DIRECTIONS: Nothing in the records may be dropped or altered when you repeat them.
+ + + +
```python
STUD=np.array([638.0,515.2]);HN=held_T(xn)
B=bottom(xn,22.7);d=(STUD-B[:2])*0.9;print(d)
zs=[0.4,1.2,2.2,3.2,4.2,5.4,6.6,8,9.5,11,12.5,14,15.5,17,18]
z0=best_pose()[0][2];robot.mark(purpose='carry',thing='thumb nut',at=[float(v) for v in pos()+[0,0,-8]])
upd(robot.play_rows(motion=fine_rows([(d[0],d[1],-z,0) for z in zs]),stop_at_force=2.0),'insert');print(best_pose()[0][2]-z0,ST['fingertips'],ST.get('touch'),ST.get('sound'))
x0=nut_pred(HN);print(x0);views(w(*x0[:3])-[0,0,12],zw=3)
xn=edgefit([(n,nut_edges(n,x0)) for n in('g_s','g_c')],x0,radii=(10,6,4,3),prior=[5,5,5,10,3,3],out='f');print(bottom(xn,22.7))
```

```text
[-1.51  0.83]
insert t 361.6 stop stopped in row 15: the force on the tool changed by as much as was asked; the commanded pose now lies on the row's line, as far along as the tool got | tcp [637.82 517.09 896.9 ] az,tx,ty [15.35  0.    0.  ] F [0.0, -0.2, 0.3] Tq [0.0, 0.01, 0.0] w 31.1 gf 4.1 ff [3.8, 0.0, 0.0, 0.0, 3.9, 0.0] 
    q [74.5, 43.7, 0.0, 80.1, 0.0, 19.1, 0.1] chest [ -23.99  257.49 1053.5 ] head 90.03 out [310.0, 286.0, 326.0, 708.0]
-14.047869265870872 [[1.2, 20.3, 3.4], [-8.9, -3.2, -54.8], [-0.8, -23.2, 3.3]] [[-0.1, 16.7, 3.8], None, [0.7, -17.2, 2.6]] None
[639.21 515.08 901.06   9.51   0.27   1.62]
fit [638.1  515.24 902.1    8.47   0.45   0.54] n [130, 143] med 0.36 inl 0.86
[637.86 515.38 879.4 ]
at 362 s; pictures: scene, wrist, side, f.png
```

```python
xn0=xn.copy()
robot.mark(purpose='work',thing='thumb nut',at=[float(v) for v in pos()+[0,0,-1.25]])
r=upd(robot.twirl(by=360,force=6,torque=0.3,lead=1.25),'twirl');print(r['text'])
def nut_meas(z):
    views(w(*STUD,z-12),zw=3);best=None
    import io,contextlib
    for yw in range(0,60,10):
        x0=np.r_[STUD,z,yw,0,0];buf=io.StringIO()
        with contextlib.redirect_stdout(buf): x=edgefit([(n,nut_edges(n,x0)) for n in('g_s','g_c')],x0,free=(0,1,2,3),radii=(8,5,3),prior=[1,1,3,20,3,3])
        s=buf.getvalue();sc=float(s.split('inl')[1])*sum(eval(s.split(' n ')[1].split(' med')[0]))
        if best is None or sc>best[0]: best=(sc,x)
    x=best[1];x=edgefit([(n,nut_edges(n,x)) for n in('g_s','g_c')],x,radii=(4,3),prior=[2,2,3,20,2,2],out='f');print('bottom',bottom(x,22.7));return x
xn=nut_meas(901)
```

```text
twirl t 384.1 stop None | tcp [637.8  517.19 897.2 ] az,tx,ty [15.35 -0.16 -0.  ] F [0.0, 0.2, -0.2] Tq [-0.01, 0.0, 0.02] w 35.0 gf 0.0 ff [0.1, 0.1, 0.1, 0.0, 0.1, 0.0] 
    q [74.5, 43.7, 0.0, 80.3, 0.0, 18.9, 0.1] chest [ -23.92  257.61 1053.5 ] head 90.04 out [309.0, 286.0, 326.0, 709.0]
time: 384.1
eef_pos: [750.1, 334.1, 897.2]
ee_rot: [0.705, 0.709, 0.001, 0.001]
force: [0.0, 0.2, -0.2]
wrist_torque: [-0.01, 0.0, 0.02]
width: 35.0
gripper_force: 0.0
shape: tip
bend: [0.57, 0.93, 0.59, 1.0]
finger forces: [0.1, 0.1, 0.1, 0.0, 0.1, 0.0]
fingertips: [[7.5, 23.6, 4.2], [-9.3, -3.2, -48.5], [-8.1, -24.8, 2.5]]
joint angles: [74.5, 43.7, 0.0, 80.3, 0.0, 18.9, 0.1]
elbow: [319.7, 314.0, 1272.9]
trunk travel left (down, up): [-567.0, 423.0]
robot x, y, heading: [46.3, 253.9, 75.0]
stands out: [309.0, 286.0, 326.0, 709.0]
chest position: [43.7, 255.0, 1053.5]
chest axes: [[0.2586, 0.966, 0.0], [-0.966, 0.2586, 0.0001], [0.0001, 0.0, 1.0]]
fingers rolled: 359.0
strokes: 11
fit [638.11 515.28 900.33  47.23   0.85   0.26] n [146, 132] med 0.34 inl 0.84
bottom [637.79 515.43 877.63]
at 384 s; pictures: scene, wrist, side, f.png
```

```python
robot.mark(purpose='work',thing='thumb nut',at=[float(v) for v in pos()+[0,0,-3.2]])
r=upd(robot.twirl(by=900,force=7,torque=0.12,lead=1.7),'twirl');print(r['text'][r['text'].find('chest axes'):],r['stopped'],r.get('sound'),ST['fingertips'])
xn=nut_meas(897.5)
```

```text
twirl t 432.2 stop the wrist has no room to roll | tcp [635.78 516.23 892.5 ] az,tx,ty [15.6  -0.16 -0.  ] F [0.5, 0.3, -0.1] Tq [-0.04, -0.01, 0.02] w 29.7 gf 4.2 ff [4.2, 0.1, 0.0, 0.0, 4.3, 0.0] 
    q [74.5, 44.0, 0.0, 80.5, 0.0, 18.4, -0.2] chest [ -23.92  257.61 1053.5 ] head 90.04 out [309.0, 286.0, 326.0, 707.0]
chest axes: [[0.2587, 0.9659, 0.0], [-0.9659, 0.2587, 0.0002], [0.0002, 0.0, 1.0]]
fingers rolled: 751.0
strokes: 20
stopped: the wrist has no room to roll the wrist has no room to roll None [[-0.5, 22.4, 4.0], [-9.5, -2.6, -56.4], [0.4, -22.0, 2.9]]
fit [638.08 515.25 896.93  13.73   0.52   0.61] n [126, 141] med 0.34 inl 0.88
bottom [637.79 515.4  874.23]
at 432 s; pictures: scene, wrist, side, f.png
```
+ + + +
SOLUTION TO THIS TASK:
```python
STUD=np.array([638.0,515.2]);HN=held_T(xn)
B=bottom(xn,22.7);d=(STUD-B[:2])*0.9;print(d)
zs=[0.4,1.2,2.2,3.2,4.2,5.4,6.6,8,9.5,11,12.5,14,15.5,17,18]
z0=best_pose()[0][2];robot.mark(purpose='carry',thing='thumb nut',at=[float(v) for v in pos()+[0,0,-8]])
upd(robot.play_rows(motion=fine_rows([(d[0],d[1],-z,0) for z in zs]),stop_at_force=2.0),'insert');print(best_pose()[0][2]-z0,ST['fingertips'],ST.get('touch'),ST.get('sound'))
x0=nut_pred(HN);print(x0);views(w(*x0[:3])-[0,0,12],zw=3)
xn=edgefit([(n,nut_edges(n,x0)) for n in('g_s','g_c')],x0,radii=(10,6,4,3),prior=[5,5,5,10,3,3],out='f');print(bottom(xn,22.7))
```

```text
[-1.51  0.83]
insert t 361.6 stop stopped in row 15: the force on the tool changed by as much as was asked; the commanded pose now lies on the row's line, as far along as the tool got | tcp [637.82 517.09 896.9 ] az,tx,ty [15.35  0.    0.  ] F [0.0, -0.2, 0.3] Tq [0.0, 0.01, 0.0] w 31.1 gf 4.1 ff [3.8, 0.0, 0.0, 0.0, 3.9, 0.0] 
    q [74.5, 43.7, 0.0, 80.1, 0.0, 19.1, 0.1] chest [ -23.99  257.49 1053.5 ] head 90.03 out [310.0, 286.0, 326.0, 708.0]
-14.047869265870872 [[1.2, 20.3, 3.4], [-8.9, -3.2, -54.8], [-0.8, -23.2, 3.3]] [[-0.1, 16.7, 3.8], None, [0.7, -17.2, 2.6]] None
[639.21 515.08 901.06   9.51   0.27   1.62]
fit [638.1  515.24 902.1    8.47   0.45   0.54] n [130, 143] med 0.36 inl 0.86
[637.86 515.38 879.4 ]
at 362 s; pictures: scene, wrist, side, f.png
```

```python
xn0=xn.copy()
robot.mark(purpose='work',thing='thumb nut',at=[float(v) for v in pos()+[0,0,-1.25]])
r=upd(robot.twirl(by=360,force=6,torque=0.3,lead=1.25),'twirl');print(r['text'])
def nut_meas(z):
    views(w(*STUD,z-12),zw=3);best=None
    import io,contextlib
    for yw in range(0,60,10):
        x0=np.r_[STUD,z,yw,0,0];buf=io.StringIO()
        with contextlib.redirect_stdout(buf): x=edgefit([(n,nut_edges(n,x0)) for n in('g_s','g_c')],x0,free=(0,1,2,3),radii=(8,5,3),prior=[1,1,3,20,3,3])
        s=buf.getvalue();sc=float(s.split('inl')[1])*sum(eval(s.split(' n ')[1].split(' med')[0]))
        if best is None or sc>best[0]: best=(sc,x)
    x=best[1];x=edgefit([(n,nut_edges(n,x)) for n in('g_s','g_c')],x,radii=(4,3),prior=[2,2,3,20,2,2],out='f');print('bottom',bottom(x,22.7));return x
xn=nut_meas(901)
```

```text
twirl t 384.1 stop None | tcp [637.8  517.19 897.2 ] az,tx,ty [15.35 -0.16 -0.  ] F [0.0, 0.2, -0.2] Tq [-0.01, 0.0, 0.02] w 35.0 gf 0.0 ff [0.1, 0.1, 0.1, 0.0, 0.1, 0.0] 
    q [74.5, 43.7, 0.0, 80.3, 0.0, 18.9, 0.1] chest [ -23.92  257.61 1053.5 ] head 90.04 out [309.0, 286.0, 326.0, 709.0]
time: 384.1
eef_pos: [750.1, 334.1, 897.2]
ee_rot: [0.705, 0.709, 0.001, 0.001]
force: [0.0, 0.2, -0.2]
wrist_torque: [-0.01, 0.0, 0.02]
width: 35.0
gripper_force: 0.0
shape: tip
bend: [0.57, 0.93, 0.59, 1.0]
finger forces: [0.1, 0.1, 0.1, 0.0, 0.1, 0.0]
fingertips: [[7.5, 23.6, 4.2], [-9.3, -3.2, -48.5], [-8.1, -24.8, 2.5]]
joint angles: [74.5, 43.7, 0.0, 80.3, 0.0, 18.9, 0.1]
elbow: [319.7, 314.0, 1272.9]
trunk travel left (down, up): [-567.0, 423.0]
robot x, y, heading: [46.3, 253.9, 75.0]
stands out: [309.0, 286.0, 326.0, 709.0]
chest position: [43.7, 255.0, 1053.5]
chest axes: [[0.2586, 0.966, 0.0], [-0.966, 0.2586, 0.0001], [0.0001, 0.0, 1.0]]
fingers rolled: 359.0
strokes: 11
fit [638.11 515.28 900.33  47.23   0.85   0.26] n [146, 132] med 0.34 inl 0.84
bottom [637.79 515.43 877.63]
at 384 s; pictures: scene, wrist, side, f.png
```

```python
robot.mark(purpose='work',thing='thumb nut',at=[float(v) for v in pos()+[0,0,-3.2]])
r=upd(robot.twirl(by=900,force=7,torque=0.12,lead=1.7),'twirl');print(r['text'][r['text'].find('chest axes'):],r['stopped'],r.get('sound'),ST['fingertips'])
xn=nut_meas(897.5)
```

```text
twirl t 432.2 stop the wrist has no room to roll | tcp [635.78 516.23 892.5 ] az,tx,ty [15.6  -0.16 -0.  ] F [0.5, 0.3, -0.1] Tq [-0.04, -0.01, 0.02] w 29.7 gf 4.2 ff [4.2, 0.1, 0.0, 0.0, 4.3, 0.0] 
    q [74.5, 44.0, 0.0, 80.5, 0.0, 18.4, -0.2] chest [ -23.92  257.61 1053.5 ] head 90.04 out [309.0, 286.0, 326.0, 707.0]
chest axes: [[0.2587, 0.9659, 0.0], [-0.9659, 0.2587, 0.0002], [0.0002, 0.0, 1.0]]
fingers rolled: 751.0
strokes: 20
stopped: the wrist has no room to roll the wrist has no room to roll None [[-0.5, 22.4, 4.0], [-9.5, -2.6, -56.4], [0.4, -22.0, 2.9]]
fit [638.08 515.25 896.93  13.73   0.52   0.61] n [126, 141] med 0.34 inl 0.88
bottom [637.79 515.4  874.23]
at 432 s; pictures: scene, wrist, side, f.png
```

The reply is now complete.